Why am I blogging about another marathon, and why am I running the Bay State marathon again?  Both great questions.  I signed up for the Bay State marathon in order to raise money for and awareness of Easter Seals of Massachusetts.  As some of you may know (and hopefully everyone will know much better in the next few months), Easter Seals provides services to ensure that children and adults with disabilities have equal opportunities to live, learn, work and play.  I have been volunteering with our chapter for the last few months, and the more I participate with our chapter and it's participants, the more I realize the opportunity we have to make a positive impact for individuals and families who receive services from Easter Seals.

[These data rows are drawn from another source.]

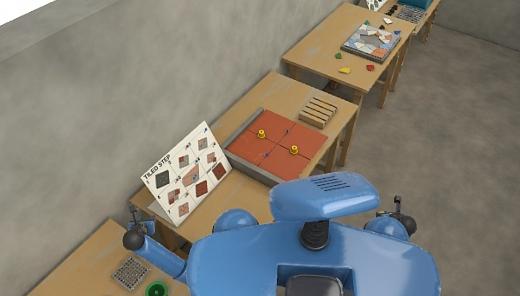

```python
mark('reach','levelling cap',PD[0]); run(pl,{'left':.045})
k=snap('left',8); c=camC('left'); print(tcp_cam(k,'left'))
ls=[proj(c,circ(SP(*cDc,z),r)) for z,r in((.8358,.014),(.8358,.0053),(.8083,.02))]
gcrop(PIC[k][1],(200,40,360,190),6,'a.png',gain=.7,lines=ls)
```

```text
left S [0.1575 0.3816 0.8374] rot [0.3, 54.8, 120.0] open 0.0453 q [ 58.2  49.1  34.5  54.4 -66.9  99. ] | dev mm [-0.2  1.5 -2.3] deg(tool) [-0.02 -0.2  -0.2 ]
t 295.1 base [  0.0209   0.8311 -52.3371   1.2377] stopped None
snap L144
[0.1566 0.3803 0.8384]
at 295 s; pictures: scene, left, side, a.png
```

Am I running the Bay State Marathon because it is known as being one of fastest and easiest marathons in the United States?  Am I running it because Bay State is the only fall marathon in Massachusetts?  Is it because it's a great opportunity to run a state marathon while fundraising for a state charity?  Or am I running Bay State because this is the only marathon (that I know of) that Lauren will be able to ride along on her bike for most of my run?  Yes, yes, yes, and a resounding yes are my answers.

Bear with me while I get the blog up and running (get it?) and make it a little easier on the eyes.  I'm looking forward to sharing my experiences training and volunteering with you.  Thanks for reading.